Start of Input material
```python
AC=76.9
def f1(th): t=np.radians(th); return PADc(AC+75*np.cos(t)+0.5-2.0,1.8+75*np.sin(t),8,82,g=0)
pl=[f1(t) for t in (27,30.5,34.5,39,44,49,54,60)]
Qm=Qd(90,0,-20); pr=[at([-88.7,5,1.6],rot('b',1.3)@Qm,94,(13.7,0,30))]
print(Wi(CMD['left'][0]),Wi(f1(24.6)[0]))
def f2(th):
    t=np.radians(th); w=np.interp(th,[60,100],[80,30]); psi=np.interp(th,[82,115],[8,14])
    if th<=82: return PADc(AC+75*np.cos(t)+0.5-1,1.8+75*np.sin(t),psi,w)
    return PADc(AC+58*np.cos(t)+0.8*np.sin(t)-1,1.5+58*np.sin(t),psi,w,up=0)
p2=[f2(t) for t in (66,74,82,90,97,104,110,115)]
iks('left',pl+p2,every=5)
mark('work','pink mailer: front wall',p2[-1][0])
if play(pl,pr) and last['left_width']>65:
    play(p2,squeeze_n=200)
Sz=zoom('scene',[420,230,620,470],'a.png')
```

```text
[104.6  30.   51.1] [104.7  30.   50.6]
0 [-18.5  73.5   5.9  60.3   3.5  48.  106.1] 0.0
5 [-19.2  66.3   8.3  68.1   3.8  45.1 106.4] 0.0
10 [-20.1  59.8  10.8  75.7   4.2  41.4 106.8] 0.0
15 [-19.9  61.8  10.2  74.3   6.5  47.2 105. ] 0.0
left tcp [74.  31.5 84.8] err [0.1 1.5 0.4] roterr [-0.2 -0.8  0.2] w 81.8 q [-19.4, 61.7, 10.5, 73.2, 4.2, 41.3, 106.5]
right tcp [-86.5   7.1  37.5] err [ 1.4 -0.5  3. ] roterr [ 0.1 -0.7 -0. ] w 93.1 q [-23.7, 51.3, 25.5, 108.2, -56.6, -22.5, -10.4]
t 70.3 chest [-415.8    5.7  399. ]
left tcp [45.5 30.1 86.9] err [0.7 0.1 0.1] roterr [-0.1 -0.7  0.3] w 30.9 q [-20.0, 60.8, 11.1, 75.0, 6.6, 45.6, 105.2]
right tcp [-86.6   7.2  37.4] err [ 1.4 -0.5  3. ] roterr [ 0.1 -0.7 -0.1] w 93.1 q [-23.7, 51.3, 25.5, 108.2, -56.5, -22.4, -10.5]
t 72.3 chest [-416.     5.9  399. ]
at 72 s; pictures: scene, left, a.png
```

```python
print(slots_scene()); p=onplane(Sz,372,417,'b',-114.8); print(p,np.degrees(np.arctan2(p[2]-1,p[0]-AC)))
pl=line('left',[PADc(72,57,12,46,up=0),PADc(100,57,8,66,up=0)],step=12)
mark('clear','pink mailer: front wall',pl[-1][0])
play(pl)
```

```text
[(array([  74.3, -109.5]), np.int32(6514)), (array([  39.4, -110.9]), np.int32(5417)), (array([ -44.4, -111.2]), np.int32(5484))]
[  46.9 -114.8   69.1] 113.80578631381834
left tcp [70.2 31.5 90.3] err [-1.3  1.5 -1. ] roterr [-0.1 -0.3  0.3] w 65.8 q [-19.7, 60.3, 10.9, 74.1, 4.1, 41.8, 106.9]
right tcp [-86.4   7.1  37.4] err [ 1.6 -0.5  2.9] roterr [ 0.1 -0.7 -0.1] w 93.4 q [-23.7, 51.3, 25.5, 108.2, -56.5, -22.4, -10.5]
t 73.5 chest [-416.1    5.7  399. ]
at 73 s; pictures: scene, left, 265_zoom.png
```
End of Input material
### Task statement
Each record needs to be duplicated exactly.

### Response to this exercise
```python
AC=76.9
def f1(th): t=np.radians(th); return PADc(AC+75*np.cos(t)+0.5-2.0,1.8+75*np.sin(t),8,82,g=0)
pl=[f1(t) for t in (27,30.5,34.5,39,44,49,54,60)]
Qm=Qd(90,0,-20); pr=[at([-88.7,5,1.6],rot('b',1.3)@Qm,94,(13.7,0,30))]
print(Wi(CMD['left'][0]),Wi(f1(24.6)[0]))
def f2(th):
    t=np.radians(th); w=np.interp(th,[60,100],[80,30]); psi=np.interp(th,[82,115],[8,14])
    if th<=82: return PADc(AC+75*np.cos(t)+0.5-1,1.8+75*np.sin(t),psi,w)
    return PADc(AC+58*np.cos(t)+0.8*np.sin(t)-1,1.5+58*np.sin(t),psi,w,up=0)
p2=[f2(t) for t in (66,74,82,90,97,104,110,115)]
iks('left',pl+p2,every=5)
mark('work','pink mailer: front wall',p2[-1][0])
if play(pl,pr) and last['left_width']>65:
    play(p2,squeeze_n=200)
Sz=zoom('scene',[420,230,620,470],'a.png')
```

```text
[104.6  30.   51.1] [104.7  30.   50.6]
0 [-18.5  73.5   5.9  60.3   3.5  48.  106.1] 0.0
5 [-19.2  66.3   8.3  68.1   3.8  45.1 106.4] 0.0
10 [-20.1  59.8  10.8  75.7   4.2  41.4 106.8] 0.0
15 [-19.9  61.8  10.2  74.3   6.5  47.2 105. ] 0.0
left tcp [74.  31.5 84.8] err [0.1 1.5 0.4] roterr [-0.2 -0.8  0.2] w 81.8 q [-19.4, 61.7, 10.5, 73.2, 4.2, 41.3, 106.5]
right tcp [-86.5   7.1  37.5] err [ 1.4 -0.5  3. ] roterr [ 0.1 -0.7 -0. ] w 93.1 q [-23.7, 51.3, 25.5, 108.2, -56.6, -22.5, -10.4]
t 70.3 chest [-415.8    5.7  399. ]
left tcp [45.5 30.1 86.9] err [0.7 0.1 0.1] roterr [-0.1 -0.7  0.3] w 30.9 q [-20.0, 60.8, 11.1, 75.0, 6.6, 45.6, 105.2]
right tcp [-86.6   7.2  37.4] err [ 1.4 -0.5  3. ] roterr [ 0.1 -0.7 -0.1] w 93.1 q [-23.7, 51.3, 25.5, 108.2, -56.5, -22.4, -10.5]
t 72.3 chest [-416.     5.9  399. ]
at 72 s; pictures: scene, left, a.png
```

```python
print(slots_scene()); p=onplane(Sz,372,417,'b',-114.8); print(p,np.degrees(np.arctan2(p[2]-1,p[0]-AC)))
pl=line('left',[PADc(72,57,12,46,up=0),PADc(100,57,8,66,up=0)],step=12)
mark('clear','pink mailer: front wall',pl[-1][0])
play(pl)
```

```text
[(array([  74.3, -109.5]), np.int32(6514)), (array([  39.4, -110.9]), np.int32(5417)), (array([ -44.4, -111.2]), np.int32(5484))]
[  46.9 -114.8   69.1] 113.80578631381834
left tcp [70.2 31.5 90.3] err [-1.3  1.5 -1. ] roterr [-0.1 -0.3  0.3] w 65.8 q [-19.7, 60.3, 10.9, 74.1, 4.1, 41.8, 106.9]
right tcp [-86.4   7.1  37.4] err [ 1.6 -0.5  2.9] roterr [ 0.1 -0.7 -0.1] w 93.4 q [-23.7, 51.3, 25.5, 108.2, -56.5, -22.4, -10.5]
t 73.5 chest [-416.1    5.7  399. ]
at 73 s; pictures: scene, left, 265_zoom.png
```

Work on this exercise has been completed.